Well, it stands to reason that if more research is done on google, that less research is done on Yahoo, right? Perhaps, but that statement neither defines nor truly aids in the resolution of the problem.

Studies ( yep with real stats ) using real money on the same ads in both google and yahoo have shown that people interested in the same market segments, when using both engines, appeared to respond differently when searching for the same item. For B2B ( Business to business ) we frequently saw less research and more action occurring in our yahoo ads resulting in consistent $35 conversions in Yahoo vs $54 in Google after all the tuning could be done - 2007. Note this was before Yahoo’s latest set of changes which allow even more tuning.

So, our opinions, on this, differ strongly from that of the author who wrote the text below ( More pointers for a good search engine listing ).

While none of us may be entirely correct, ad campaigns run on both search engines do seem to consistently show that the sectors that do well on Yahoo or Google consistently outperform on the particular search engine platform that they do well on. Demographics of the searching audience, increased competition on Google driving the adword pricing up? Perhaps a combination of these and more.

So for limousines and taxi services my Google ads outgun Overture consistently while many of my business to business ad-campaigns on Overture outperformed my similar Google ads by a margin which has to be seen to be believed.

Below is the email that i received a little while back.

More pointers for a good search engine listing

Worse, website designers are still building sites with Flash. Flash is great. Flash is startling. It looks terrific as all those images come cascading in a blizzard of light, shade and colour. The only problem is - guess what? - the robots can’t figure it out.

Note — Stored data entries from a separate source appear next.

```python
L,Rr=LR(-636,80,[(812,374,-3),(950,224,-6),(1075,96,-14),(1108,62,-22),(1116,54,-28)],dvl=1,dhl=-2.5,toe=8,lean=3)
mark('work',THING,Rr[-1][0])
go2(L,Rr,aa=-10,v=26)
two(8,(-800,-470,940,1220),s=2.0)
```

They are puzzled, bemused, unable to grasp what is going on. The result is that they go somewhere else, probably to a site where the designer has laid everything out on a simple plate for them.

Until the search engine programmers figure out a way to write algorithms that understand Flash presentations, the simple, no-nonsense, text-based sites will continue to win hands down. And by that I mean they will continue to win good listings. Which is the object of the exercise.

To be fair, however, the great majority of web designers have no abiding interest in search engine optimization. They figure that their job is to build a site that is both attractive and interesting. It is therefore up to the site owner to lay down a few rules when commissioning a build - no Frames, no animated gifs and, above all no Flash.

Is Google really the greatest?

And finally, folks, a word about the search engines themselves.

Everybody wants to get a good listing on Google. To them, Google is the be all and end all and that there really is nowhere else to be. What they tend to overlook is that the so-called lesser engines are equally good at pulling business if they are fed properly.

I have a client who receives 80% of his Internet business (which is substantial) via Yahoo, on which he is No 1 for all four of his search terms. Google does very little for him. Why should that be? It’s because, when you get down to it, Yahoo is a consumer-oriented engine and Google is predominantly a commercial or business-to-business engine. And his business is geared to the consumer market.

I know that many seo elitists will take issue with me about the efficacy of this statement. So be it. But I will get my retaliation in first by saying that (a) their argument will have to be damn good to convince me and (b), I don’t really care what they say.

My own comment on this is that, its very difficult for the average user to discern what is real and not real when there are so many passionate half correct seo consultants publishing information that appears correct.

For the longest time a desperate customer could get an unethical seo person to literally spam (via blackhat techniques ) yahoo and get away with it. Though yahoo might disagree with me, at this time 2008, I think its still possible to spam yahoo and msn and to a large degree, get away with it. Doing the same with Google requires more work. Enough work that, one might as well just do it the right way.